You could argue that this type of SEO may not be needed for a product-led growth strategy. However, product-led growth focuses on technical users finding specific applications and sharing how they solved a problem with the tool. 

People with similar issues will then see how they solved the problem and do the same. This type of SEO strategy gives technical users (e.g., media list builders) in a corporate communications role a way to use a seed list to find other relevant audiences.

This type of campaign provides unique value in a product-led growth strategy (i.e., a technical audience uses and loves the product, so they share it with other technical users). The page could provide an asset that technical users, PR or media relations people, in this case, could easily share when someone needs a list of sites and contacts for an audience.

SEO does have applications in new markets and with product-led growth, but the amount of traffic in these markets may not be as robust as in emerging or established markets.

What about search marketing in emerging or mature markets?

As a market matures, buyers use search engines to learn more about the products, services or ideas in that category.

I like to use the innovation adoption curve to understand and plan keyword targets and media communication strategy since as technology or innovation adoption grows, so does search volume.

Innovators: Technical enthusiasts who are looking to solve new problems.

Early adopters: Visionaries who see a big opportunity when solving problems.

Early majority: Pragmatic users who want to solve problems but need proof it works.

Late majority: Skeptical about technology or changes.

Laggards: Do things in the market standard.

Ebikes, for example, are an emerging market in the U.S., with some states and cities having a much higher adoption rate than the national rate. As more people use and talk about using ebikes, the demand and Google searches for the product grow.

A recent case study I wrote for Search Engine Land about the ebikes category illustrates this.

The keyword “ebike” has between 100,000 to 1 million average monthly searches with a +900% increase YoY (Google keywords planner).

Keywords planner aggregates multiple keywords into this search volume beyond “ebike” so Google Trends can provide another perspective on growth. But Google Trends show a growing interest in the category with over 17% increase in search in 2024 from 2023.

For this rapidly growing term, the brand has spots in the shopping feature, paid ads and standard Google blue listings.

The standard organic rankings could get a 35% click-through rate (CTR) alone, but taking up three key positions could drive up CTR due to brand presence on the page.

The CTR could also be improved since the brand’s ebike has strong brand recognition through its PR efforts.
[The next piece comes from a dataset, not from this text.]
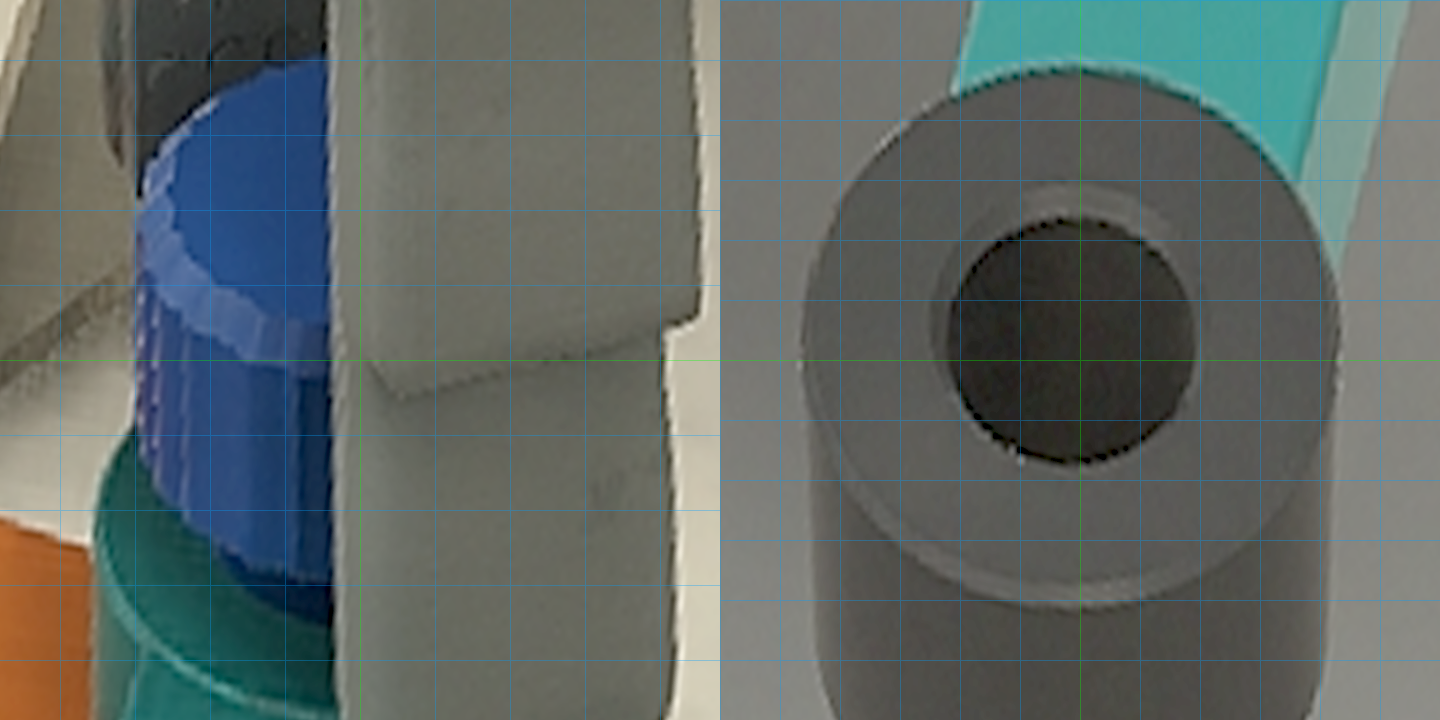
Let’s use some rough numbers to estimate the traffic for this keyword that a person would use when looking to buy an ebike.

300,000 monthly searches.

40% CTR.

120,000 monthly clicks.

Last-click conversion rate of 5%.

6,000 sales per month.

This doesn’t include the return visits with latent conversions (e.g., non-last click conversions) for those shopping around during the first click.
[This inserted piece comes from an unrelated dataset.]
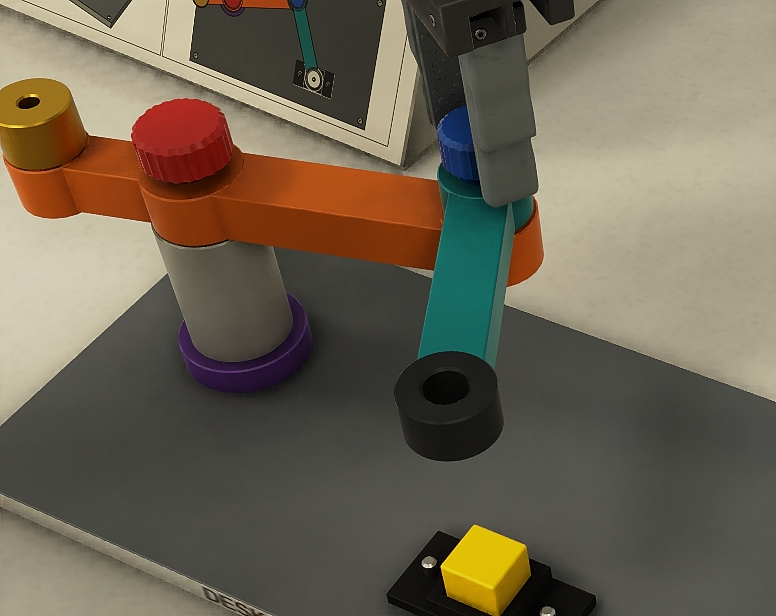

Why would an ebike brand not want to have the same dominance for this keyword as Lectric?

An insightful conclusion

Target each stage of your audience’s journey with the right messaging based on the medium they are using and how they use it, using an integrated PR and SEO strategy.
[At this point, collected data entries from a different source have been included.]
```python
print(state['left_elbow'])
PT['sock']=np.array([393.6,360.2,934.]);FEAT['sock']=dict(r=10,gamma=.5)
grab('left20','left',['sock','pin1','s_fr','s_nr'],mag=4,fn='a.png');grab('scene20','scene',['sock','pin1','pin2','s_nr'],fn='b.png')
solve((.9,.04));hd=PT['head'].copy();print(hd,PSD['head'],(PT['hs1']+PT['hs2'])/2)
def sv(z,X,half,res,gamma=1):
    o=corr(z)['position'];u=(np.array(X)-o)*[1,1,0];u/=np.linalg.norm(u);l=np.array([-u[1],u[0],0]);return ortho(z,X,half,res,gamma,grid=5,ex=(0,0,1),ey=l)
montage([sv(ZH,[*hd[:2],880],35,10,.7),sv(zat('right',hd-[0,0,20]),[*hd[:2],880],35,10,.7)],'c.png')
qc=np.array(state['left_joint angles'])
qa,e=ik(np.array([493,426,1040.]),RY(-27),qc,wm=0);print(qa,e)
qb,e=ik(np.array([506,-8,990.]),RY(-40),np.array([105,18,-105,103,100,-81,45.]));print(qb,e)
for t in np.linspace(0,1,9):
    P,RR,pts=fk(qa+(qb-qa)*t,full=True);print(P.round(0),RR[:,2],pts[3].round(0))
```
This graph above tells an important story about designing your marketing strategy, and this data point is an important part of that story:

“70% of online shoppers who are also active weekly on social media report using Google Search to inform or evaluate purchases that caught their attention on social media.”

Thus, the audience may start their journey on social media sites, but they will also use search engines as they progress to make buying decisions.

This means that a budget should be invested in each stage of the audience’s online journey, including using PR and SEO techniques.